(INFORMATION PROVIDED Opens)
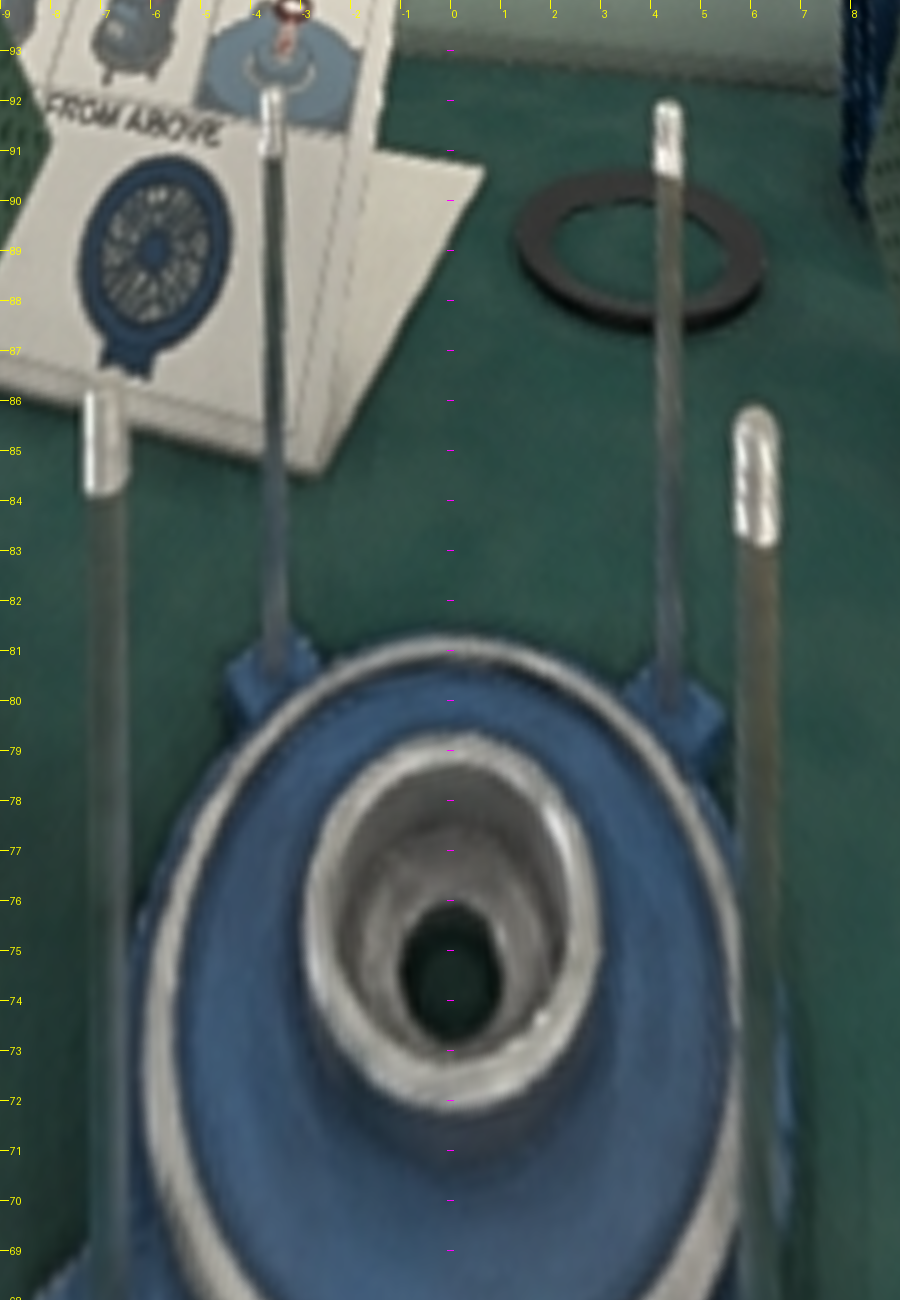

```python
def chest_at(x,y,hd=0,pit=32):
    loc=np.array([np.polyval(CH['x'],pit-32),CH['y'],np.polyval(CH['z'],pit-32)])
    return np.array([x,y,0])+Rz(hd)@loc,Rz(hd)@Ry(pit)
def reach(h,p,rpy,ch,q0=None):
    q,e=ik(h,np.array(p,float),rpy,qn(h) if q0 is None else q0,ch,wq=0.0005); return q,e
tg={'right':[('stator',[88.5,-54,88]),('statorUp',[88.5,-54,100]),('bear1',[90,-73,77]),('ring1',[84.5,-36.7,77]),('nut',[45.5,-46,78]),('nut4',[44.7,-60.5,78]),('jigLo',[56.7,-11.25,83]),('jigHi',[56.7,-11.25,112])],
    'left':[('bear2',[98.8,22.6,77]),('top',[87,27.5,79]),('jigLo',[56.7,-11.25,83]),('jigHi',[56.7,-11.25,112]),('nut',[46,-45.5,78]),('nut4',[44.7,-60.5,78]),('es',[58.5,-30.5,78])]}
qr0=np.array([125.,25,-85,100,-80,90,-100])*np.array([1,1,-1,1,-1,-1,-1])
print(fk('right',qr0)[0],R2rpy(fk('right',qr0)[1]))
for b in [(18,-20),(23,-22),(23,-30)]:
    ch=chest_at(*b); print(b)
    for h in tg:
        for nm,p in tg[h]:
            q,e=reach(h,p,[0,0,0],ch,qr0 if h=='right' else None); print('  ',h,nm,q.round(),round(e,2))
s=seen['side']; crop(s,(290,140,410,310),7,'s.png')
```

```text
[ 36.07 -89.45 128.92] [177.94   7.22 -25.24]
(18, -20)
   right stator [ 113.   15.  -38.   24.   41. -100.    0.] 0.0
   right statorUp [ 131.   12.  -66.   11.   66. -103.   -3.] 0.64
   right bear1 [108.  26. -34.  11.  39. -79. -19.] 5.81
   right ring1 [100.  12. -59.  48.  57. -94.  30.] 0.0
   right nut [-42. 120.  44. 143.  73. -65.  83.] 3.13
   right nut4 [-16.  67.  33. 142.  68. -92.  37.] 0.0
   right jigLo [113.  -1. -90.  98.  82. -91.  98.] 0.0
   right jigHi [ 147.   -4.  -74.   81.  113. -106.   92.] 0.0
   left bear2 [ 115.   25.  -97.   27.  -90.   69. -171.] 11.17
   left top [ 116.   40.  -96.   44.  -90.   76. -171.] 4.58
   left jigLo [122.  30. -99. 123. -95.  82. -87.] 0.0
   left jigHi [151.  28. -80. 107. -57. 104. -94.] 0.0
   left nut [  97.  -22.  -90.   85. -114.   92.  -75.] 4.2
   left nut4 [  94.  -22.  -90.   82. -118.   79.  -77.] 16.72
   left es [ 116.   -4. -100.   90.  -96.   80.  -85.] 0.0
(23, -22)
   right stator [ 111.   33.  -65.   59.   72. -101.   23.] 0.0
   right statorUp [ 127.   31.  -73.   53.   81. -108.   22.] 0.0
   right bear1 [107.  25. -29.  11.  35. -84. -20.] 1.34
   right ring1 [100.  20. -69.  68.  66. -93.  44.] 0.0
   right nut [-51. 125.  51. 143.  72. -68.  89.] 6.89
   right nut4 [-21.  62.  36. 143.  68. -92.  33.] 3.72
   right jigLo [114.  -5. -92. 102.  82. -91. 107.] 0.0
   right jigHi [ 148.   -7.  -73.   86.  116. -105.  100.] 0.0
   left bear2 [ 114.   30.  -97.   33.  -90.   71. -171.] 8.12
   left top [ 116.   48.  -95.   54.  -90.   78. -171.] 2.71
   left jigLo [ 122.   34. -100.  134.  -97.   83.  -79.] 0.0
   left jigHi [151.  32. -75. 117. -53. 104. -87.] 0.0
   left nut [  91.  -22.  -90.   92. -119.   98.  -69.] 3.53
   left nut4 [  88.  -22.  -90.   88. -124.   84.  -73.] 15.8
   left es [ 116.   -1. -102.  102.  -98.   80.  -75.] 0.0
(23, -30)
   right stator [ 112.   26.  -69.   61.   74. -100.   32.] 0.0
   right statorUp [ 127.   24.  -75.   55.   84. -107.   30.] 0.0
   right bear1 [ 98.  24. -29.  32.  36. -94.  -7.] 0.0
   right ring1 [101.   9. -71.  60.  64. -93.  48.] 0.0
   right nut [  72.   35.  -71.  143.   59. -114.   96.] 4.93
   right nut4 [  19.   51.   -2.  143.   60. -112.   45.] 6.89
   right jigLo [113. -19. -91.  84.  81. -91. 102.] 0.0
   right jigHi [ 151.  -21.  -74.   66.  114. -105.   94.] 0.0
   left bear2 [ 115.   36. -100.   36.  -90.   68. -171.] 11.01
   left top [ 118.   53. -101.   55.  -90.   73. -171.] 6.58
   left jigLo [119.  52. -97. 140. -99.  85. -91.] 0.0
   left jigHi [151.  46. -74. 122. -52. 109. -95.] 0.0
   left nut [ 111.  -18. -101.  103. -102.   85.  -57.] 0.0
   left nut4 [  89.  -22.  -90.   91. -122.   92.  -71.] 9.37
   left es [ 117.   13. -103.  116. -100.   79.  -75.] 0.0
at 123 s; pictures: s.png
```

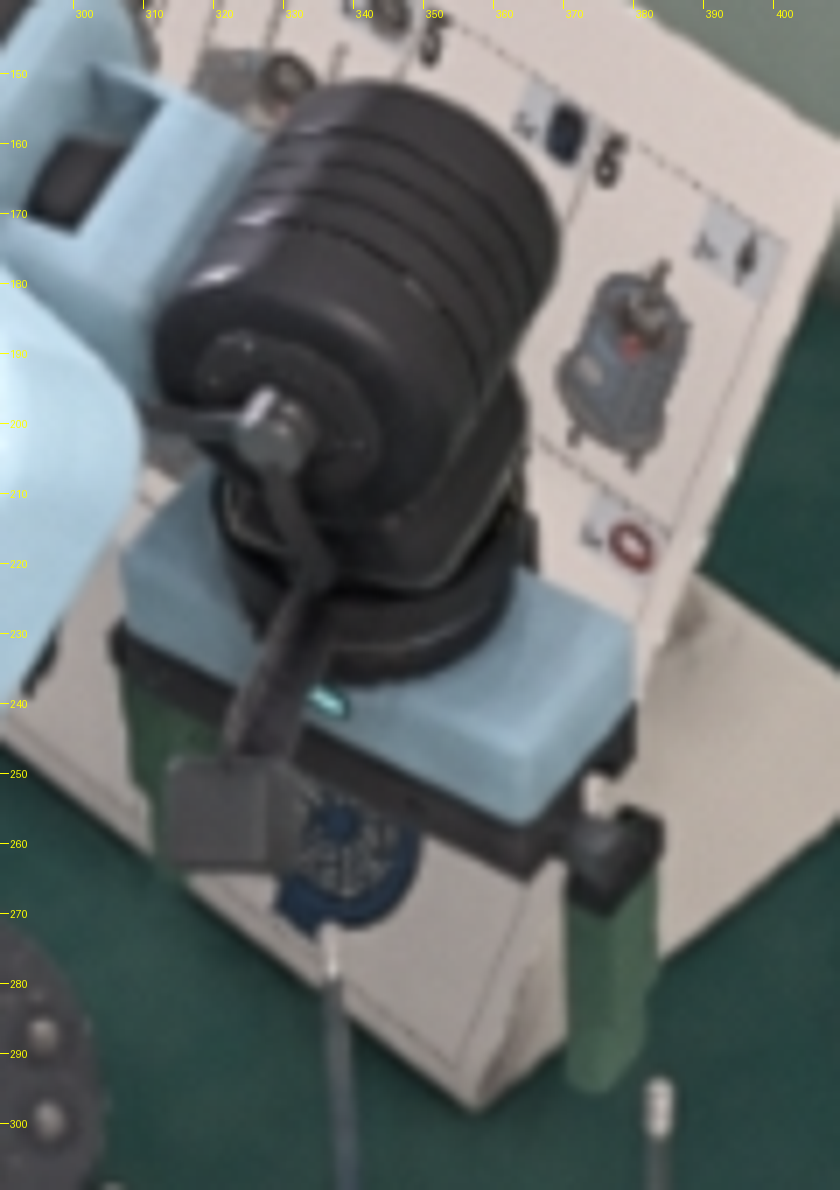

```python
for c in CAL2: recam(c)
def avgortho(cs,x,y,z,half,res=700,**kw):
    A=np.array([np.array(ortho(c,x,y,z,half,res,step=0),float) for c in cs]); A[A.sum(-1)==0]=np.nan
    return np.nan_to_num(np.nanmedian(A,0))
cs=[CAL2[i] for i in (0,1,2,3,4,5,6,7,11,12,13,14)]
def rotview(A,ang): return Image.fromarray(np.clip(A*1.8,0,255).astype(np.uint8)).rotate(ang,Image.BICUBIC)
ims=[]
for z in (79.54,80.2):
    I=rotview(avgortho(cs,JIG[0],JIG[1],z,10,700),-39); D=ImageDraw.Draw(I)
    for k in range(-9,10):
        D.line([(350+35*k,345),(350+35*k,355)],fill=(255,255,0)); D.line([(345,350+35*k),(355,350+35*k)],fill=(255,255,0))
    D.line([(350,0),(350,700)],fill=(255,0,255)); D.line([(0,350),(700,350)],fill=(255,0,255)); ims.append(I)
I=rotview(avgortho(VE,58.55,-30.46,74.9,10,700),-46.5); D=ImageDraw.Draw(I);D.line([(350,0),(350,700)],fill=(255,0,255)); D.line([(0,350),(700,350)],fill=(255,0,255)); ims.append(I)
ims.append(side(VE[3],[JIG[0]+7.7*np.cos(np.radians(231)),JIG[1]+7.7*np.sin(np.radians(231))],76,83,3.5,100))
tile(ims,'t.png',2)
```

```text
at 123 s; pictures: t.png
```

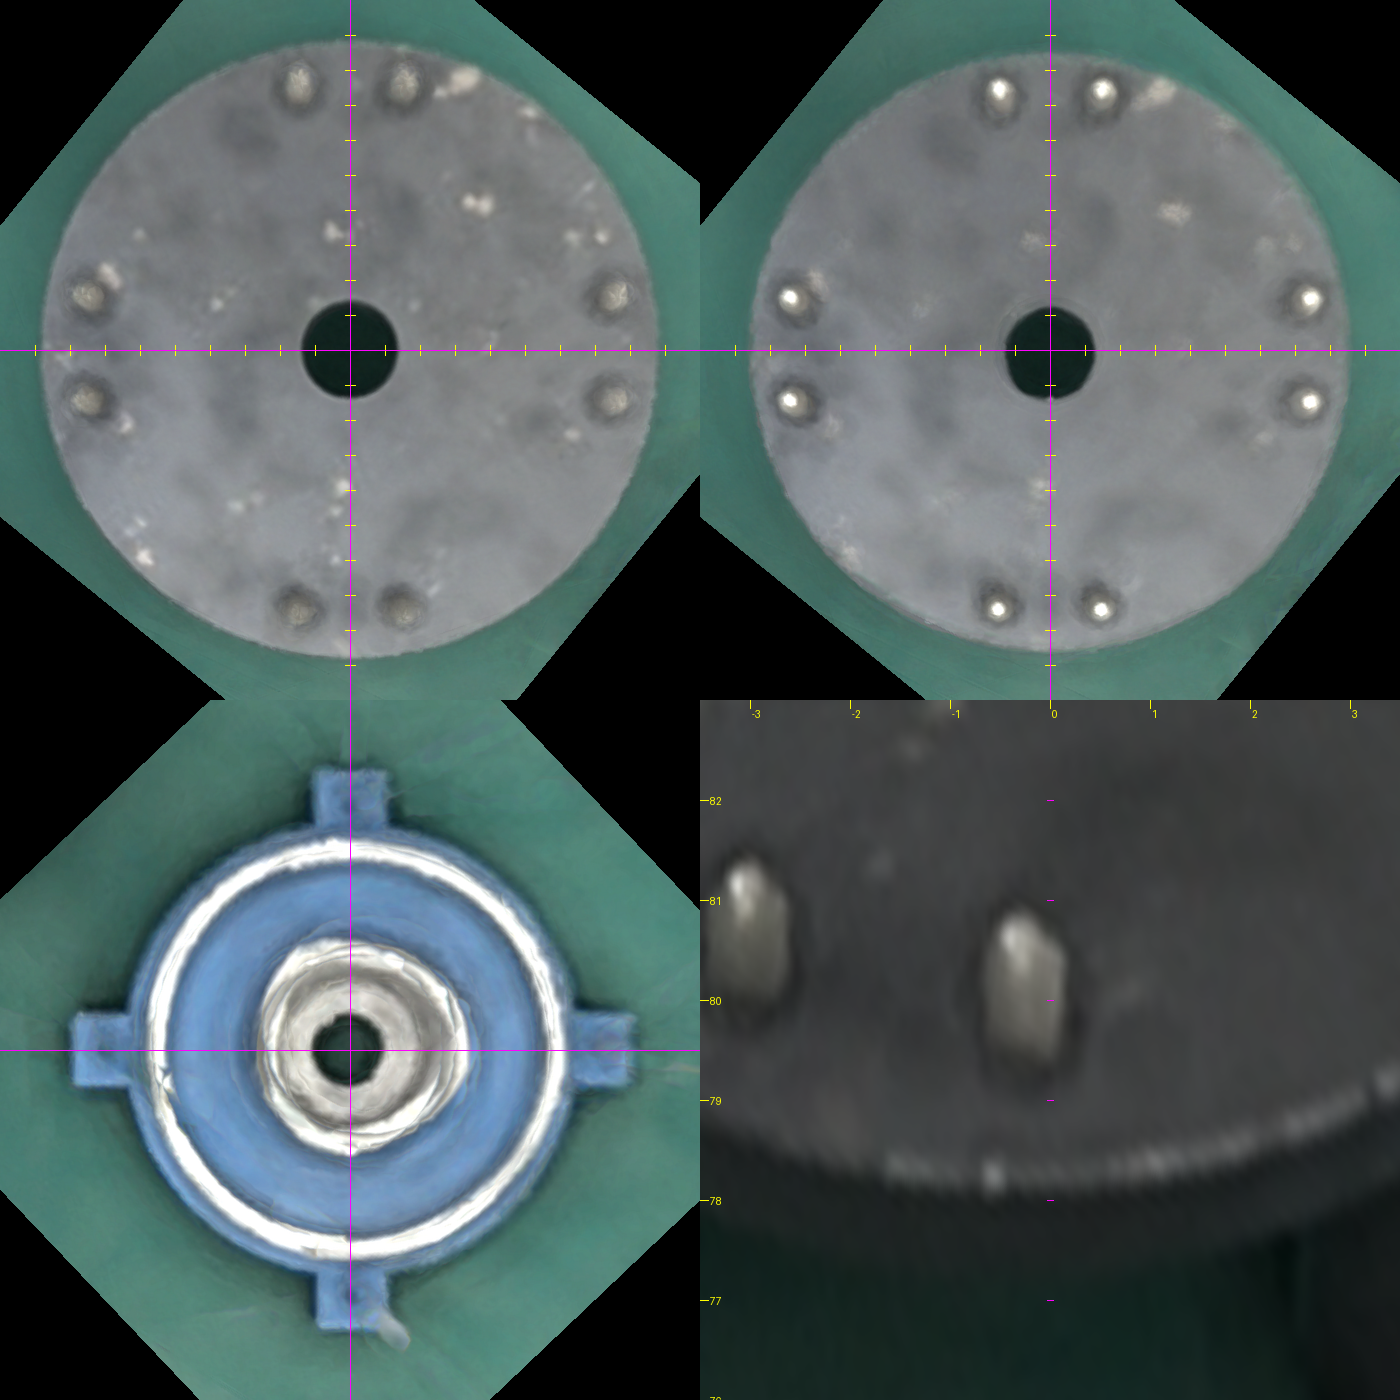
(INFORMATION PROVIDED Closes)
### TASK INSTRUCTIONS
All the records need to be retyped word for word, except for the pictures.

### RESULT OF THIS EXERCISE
```python
def chest_at(x,y,hd=0,pit=32):
    loc=np.array([np.polyval(CH['x'],pit-32),CH['y'],np.polyval(CH['z'],pit-32)])
    return np.array([x,y,0])+Rz(hd)@loc,Rz(hd)@Ry(pit)
def reach(h,p,rpy,ch,q0=None):
    q,e=ik(h,np.array(p,float),rpy,qn(h) if q0 is None else q0,ch,wq=0.0005); return q,e
tg={'right':[('stator',[88.5,-54,88]),('statorUp',[88.5,-54,100]),('bear1',[90,-73,77]),('ring1',[84.5,-36.7,77]),('nut',[45.5,-46,78]),('nut4',[44.7,-60.5,78]),('jigLo',[56.7,-11.25,83]),('jigHi',[56.7,-11.25,112])],
    'left':[('bear2',[98.8,22.6,77]),('top',[87,27.5,79]),('jigLo',[56.7,-11.25,83]),('jigHi',[56.7,-11.25,112]),('nut',[46,-45.5,78]),('nut4',[44.7,-60.5,78]),('es',[58.5,-30.5,78])]}
qr0=np.array([125.,25,-85,100,-80,90,-100])*np.array([1,1,-1,1,-1,-1,-1])
print(fk('right',qr0)[0],R2rpy(fk('right',qr0)[1]))
for b in [(18,-20),(23,-22),(23,-30)]:
    ch=chest_at(*b); print(b)
    for h in tg:
        for nm,p in tg[h]:
            q,e=reach(h,p,[0,0,0],ch,qr0 if h=='right' else None); print('  ',h,nm,q.round(),round(e,2))
s=seen['side']; crop(s,(290,140,410,310),7,'s.png')
```

```text
[ 36.07 -89.45 128.92] [177.94   7.22 -25.24]
(18, -20)
   right stator [ 113.   15.  -38.   24.   41. -100.    0.] 0.0
   right statorUp [ 131.   12.  -66.   11.   66. -103.   -3.] 0.64
   right bear1 [108.  26. -34.  11.  39. -79. -19.] 5.81
   right ring1 [100.  12. -59.  48.  57. -94.  30.] 0.0
   right nut [-42. 120.  44. 143.  73. -65.  83.] 3.13
   right nut4 [-16.  67.  33. 142.  68. -92.  37.] 0.0
   right jigLo [113.  -1. -90.  98.  82. -91.  98.] 0.0
   right jigHi [ 147.   -4.  -74.   81.  113. -106.   92.] 0.0
   left bear2 [ 115.   25.  -97.   27.  -90.   69. -171.] 11.17
   left top [ 116.   40.  -96.   44.  -90.   76. -171.] 4.58
   left jigLo [122.  30. -99. 123. -95.  82. -87.] 0.0
   left jigHi [151.  28. -80. 107. -57. 104. -94.] 0.0
   left nut [  97.  -22.  -90.   85. -114.   92.  -75.] 4.2
   left nut4 [  94.  -22.  -90.   82. -118.   79.  -77.] 16.72
   left es [ 116.   -4. -100.   90.  -96.   80.  -85.] 0.0
(23, -22)
   right stator [ 111.   33.  -65.   59.   72. -101.   23.] 0.0
   right statorUp [ 127.   31.  -73.   53.   81. -108.   22.] 0.0
   right bear1 [107.  25. -29.  11.  35. -84. -20.] 1.34
   right ring1 [100.  20. -69.  68.  66. -93.  44.] 0.0
   right nut [-51. 125.  51. 143.  72. -68.  89.] 6.89
   right nut4 [-21.  62.  36. 143.  68. -92.  33.] 3.72
   right jigLo [114.  -5. -92. 102.  82. -91. 107.] 0.0
   right jigHi [ 148.   -7.  -73.   86.  116. -105.  100.] 0.0
   left bear2 [ 114.   30.  -97.   33.  -90.   71. -171.] 8.12
   left top [ 116.   48.  -95.   54.  -90.   78. -171.] 2.71
   left jigLo [ 122.   34. -100.  134.  -97.   83.  -79.] 0.0
   left jigHi [151.  32. -75. 117. -53. 104. -87.] 0.0
   left nut [  91.  -22.  -90.   92. -119.   98.  -69.] 3.53
   left nut4 [  88.  -22.  -90.   88. -124.   84.  -73.] 15.8
   left es [ 116.   -1. -102.  102.  -98.   80.  -75.] 0.0
(23, -30)
   right stator [ 112.   26.  -69.   61.   74. -100.   32.] 0.0
   right statorUp [ 127.   24.  -75.   55.   84. -107.   30.] 0.0
   right bear1 [ 98.  24. -29.  32.  36. -94.  -7.] 0.0
   right ring1 [101.   9. -71.  60.  64. -93.  48.] 0.0
   right nut [  72.   35.  -71.  143.   59. -114.   96.] 4.93
   right nut4 [  19.   51.   -2.  143.   60. -112.   45.] 6.89
   right jigLo [113. -19. -91.  84.  81. -91. 102.] 0.0
   right jigHi [ 151.  -21.  -74.   66.  114. -105.   94.] 0.0
   left bear2 [ 115.   36. -100.   36.  -90.   68. -171.] 11.01
   left top [ 118.   53. -101.   55.  -90.   73. -171.] 6.58
   left jigLo [119.  52. -97. 140. -99.  85. -91.] 0.0
   left jigHi [151.  46. -74. 122. -52. 109. -95.] 0.0
   left nut [ 111.  -18. -101.  103. -102.   85.  -57.] 0.0
   left nut4 [  89.  -22.  -90.   91. -122.   92.  -71.] 9.37
   left es [ 117.   13. -103.  116. -100.   79.  -75.] 0.0
at 123 s; pictures: s.png
```


```python
for c in CAL2: recam(c)
def avgortho(cs,x,y,z,half,res=700,**kw):
    A=np.array([np.array(ortho(c,x,y,z,half,res,step=0),float) for c in cs]); A[A.sum(-1)==0]=np.nan
    return np.nan_to_num(np.nanmedian(A,0))
cs=[CAL2[i] for i in (0,1,2,3,4,5,6,7,11,12,13,14)]
def rotview(A,ang): return Image.fromarray(np.clip(A*1.8,0,255).astype(np.uint8)).rotate(ang,Image.BICUBIC)
ims=[]
for z in (79.54,80.2):
    I=rotview(avgortho(cs,JIG[0],JIG[1],z,10,700),-39); D=ImageDraw.Draw(I)
    for k in range(-9,10):
        D.line([(350+35*k,345),(350+35*k,355)],fill=(255,255,0)); D.line([(345,350+35*k),(355,350+35*k)],fill=(255,255,0))
    D.line([(350,0),(350,700)],fill=(255,0,255)); D.line([(0,350),(700,350)],fill=(255,0,255)); ims.append(I)
I=rotview(avgortho(VE,58.55,-30.46,74.9,10,700),-46.5); D=ImageDraw.Draw(I);D.line([(350,0),(350,700)],fill=(255,0,255)); D.line([(0,350),(700,350)],fill=(255,0,255)); ims.append(I)
ims.append(side(VE[3],[JIG[0]+7.7*np.cos(np.radians(231)),JIG[1]+7.7*np.sin(np.radians(231))],76,83,3.5,100))
tile(ims,'t.png',2)
```

```text
at 123 s; pictures: t.png
```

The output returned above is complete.